Марья стояла рядом, тихо всхлипывала.
— Не наезжай! Не нужон! Схоронють без тибе. И не наведывай прах мой! Прокляну не Богом, чертом! Токо таким змеям все ладом в планиди. Рожу воротять от родителев и наказанья за то им нет!
–
— Отец! Не кляни ты Кольку! Оставь браниться.
— Нет ево у мине! — крикнул Макарыч.
Марья перекрестилась. Мелко перекрестила в след спину Макарыча.
— Пошли, отец, в дом. Чую, захворал ты.
— Не-е, здоровай! Ноне подвезло, мать. Ты не пужайси. В уме я и в здравии.
…Медленно, медленно тянулась в этом году зима. Замело, засыпало дороги к зимовью. Снегом накрепко спеленало. Все спало.
Ранними утрами видела она, как из трубы Макарычева зимовья вьется сизый дымок. Он цеплялся за снежные облака, будто хотел согреть их, успокоить. Но снежинки кружились, падали. Их много. Кажется, будто кто-то наверху вспорол, играясь, снежную перину, и тряс ее, бездонную. Всю землю холодом усеял и не натешится.
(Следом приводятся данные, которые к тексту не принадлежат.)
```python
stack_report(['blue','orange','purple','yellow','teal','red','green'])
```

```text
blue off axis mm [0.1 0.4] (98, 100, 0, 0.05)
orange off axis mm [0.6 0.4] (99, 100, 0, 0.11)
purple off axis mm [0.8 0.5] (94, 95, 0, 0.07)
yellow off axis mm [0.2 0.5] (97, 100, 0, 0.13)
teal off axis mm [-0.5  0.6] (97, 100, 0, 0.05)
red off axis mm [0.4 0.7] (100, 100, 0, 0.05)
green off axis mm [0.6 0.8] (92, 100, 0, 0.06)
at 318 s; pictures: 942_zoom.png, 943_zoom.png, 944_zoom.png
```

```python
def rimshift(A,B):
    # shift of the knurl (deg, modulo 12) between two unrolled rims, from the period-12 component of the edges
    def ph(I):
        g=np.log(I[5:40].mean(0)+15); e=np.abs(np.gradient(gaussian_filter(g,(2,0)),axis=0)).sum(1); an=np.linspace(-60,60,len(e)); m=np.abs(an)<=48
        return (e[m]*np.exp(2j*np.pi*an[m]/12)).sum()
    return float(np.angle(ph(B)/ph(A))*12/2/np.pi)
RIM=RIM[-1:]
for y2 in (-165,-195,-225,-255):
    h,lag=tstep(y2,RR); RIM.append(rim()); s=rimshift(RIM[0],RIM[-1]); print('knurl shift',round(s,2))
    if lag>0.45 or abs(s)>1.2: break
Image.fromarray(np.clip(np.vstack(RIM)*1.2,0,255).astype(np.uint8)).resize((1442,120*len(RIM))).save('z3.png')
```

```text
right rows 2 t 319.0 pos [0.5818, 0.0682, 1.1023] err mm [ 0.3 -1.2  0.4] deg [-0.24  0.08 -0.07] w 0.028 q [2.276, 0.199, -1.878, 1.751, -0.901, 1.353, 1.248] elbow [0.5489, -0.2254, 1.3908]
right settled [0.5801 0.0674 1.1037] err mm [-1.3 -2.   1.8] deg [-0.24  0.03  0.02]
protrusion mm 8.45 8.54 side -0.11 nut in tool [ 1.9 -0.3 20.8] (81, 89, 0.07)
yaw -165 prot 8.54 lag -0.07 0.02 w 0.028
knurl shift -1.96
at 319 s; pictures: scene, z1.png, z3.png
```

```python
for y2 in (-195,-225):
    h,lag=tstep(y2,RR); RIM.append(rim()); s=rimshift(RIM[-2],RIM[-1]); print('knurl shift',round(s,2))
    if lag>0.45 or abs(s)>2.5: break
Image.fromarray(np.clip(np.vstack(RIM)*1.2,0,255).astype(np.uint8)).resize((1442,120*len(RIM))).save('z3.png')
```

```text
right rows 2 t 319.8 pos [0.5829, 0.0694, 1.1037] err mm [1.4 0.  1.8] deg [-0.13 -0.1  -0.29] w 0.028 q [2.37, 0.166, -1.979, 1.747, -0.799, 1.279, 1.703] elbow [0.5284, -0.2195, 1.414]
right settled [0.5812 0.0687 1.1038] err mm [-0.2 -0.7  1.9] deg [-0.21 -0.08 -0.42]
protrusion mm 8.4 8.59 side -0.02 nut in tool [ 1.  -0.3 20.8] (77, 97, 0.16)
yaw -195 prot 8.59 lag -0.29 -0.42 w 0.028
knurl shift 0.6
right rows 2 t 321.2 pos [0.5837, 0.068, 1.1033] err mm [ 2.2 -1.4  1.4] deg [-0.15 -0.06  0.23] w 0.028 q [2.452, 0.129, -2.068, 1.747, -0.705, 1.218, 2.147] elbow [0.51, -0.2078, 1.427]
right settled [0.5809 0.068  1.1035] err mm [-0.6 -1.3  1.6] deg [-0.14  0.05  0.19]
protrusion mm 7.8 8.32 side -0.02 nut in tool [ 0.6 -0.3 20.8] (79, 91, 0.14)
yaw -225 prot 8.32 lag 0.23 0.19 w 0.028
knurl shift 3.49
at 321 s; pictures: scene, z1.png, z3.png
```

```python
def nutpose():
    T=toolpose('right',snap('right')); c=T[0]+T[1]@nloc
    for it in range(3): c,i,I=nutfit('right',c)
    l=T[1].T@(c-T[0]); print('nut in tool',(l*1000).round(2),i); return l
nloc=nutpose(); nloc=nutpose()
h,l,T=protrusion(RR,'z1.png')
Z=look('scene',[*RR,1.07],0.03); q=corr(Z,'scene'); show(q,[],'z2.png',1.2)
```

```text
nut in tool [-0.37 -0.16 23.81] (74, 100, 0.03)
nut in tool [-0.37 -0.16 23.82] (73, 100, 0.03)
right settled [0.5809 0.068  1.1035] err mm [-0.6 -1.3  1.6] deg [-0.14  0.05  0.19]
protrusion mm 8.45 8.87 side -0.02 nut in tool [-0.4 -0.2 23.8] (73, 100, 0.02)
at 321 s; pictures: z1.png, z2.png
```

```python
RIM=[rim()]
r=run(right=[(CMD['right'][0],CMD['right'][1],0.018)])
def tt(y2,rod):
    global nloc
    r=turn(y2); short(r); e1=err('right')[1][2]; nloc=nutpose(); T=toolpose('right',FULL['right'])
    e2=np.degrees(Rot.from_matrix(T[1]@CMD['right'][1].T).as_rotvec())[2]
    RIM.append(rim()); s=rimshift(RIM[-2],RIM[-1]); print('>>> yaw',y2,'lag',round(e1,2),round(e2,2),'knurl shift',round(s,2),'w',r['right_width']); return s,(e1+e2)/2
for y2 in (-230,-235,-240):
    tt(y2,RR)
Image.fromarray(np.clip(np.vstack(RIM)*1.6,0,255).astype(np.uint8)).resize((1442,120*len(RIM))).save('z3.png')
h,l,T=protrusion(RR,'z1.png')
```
Мороз, сил не жалея, каждый день менял узор на стеклах окон. То цветы нарисует диковинные, то леса непроходимые. То страшную оскаленную рожу зверя намалюет. А захочет повеселить — девку изобразит. С руками тонкими, зовущими.
Макарыч смотрел на проделки мороза, головой крутил. Иной раз не выдерживал:
— Экой бес! Худче мине! Ишь каку кралю подаровал. Раздел до бесстыдства. А ежели те живую душу вложить? Плоть? Ох и натворил ба ты на земле грешной, — смеялся Макарыч.
А мороз пощелкивал стеклами, потрескивал в крыше. Порог до воя извел. Марья крестилась, заслышав это. А лесник звал проказника на чарку. Сулил душу его студеную согреть.
— Поди сюды! Жалковать не станешь! Упою до таво, што серед зимы зеленых кикимор узришь! Потешимси вдвух! — Но мороз тешился снаружи. В избу войти не решался. — Трусливай! Тепла боисси, што наш пес холоду. Забилси эдакий лоб под лавку и дрожить всей шкурой. В избе-то! В тепле! Все норовит под тулуп влезть. Окаяннай! А ишо породистай! Чистых кровей! Эх, Жак, Жак, хочь ты и собака загранишная, не нашенская, все ж скажу я тибе — хреновай ты пес. — Жак высунул морду из-под скамьи, принюхался. — Не пес ты, а етот, как ево, клован! Бельма с миску, морда с краюху, а страху по зиме поболе, чем у зверухи малой. До ветру силком тибе не согнать. Трисесси припадошно.
Жак морду спрятал. Понял: Макарыч от безделья снова хаял его на все лады.
— Иди сюды, шельма лысай! Иди, давай про жисть посудачим!
Пес выползал, ложился у печки. И, вздыхая по-человечьи, — про жисть разговоры были нелегкие, — смотрел на хозяина.
— На, штоб веселей, — давал ему лесник кость, и пес смаковал ее. — Ты жа по осени зайцов брал, лис загонял. Ноне негодным сделалси. Наружу без тулупа нос не кажешь. Путно ли ето? Я по младости в такой жа мороз без портков по снегу сигал. — Жак, ухмыляясь, грыз кость. — А ныне чево?
Пес положил морду на лапы. Смотрел на хозяина. Слушал внимательно. Макарычу того и надо. Марья спала, спокойно похрапывая на печке. А у лесника — ни в одном глазу! Благо Жак есть, с ним хоть ночь напролет говори. Слушать не устанет. И Макарыч отводил с ним душу, откровенничал:
— Вот ты ба ишо чево просказывать наловчился. Мы б и вовсе зажили дружно. А то чево? Вылуписси, а сам ни звуку. Верно сказываю ай нет? Хочь ба про городское Колькино житье поведал ба. Дак нет. Молчишь, ровно брехалки нету. Да и брех я твой не разумею.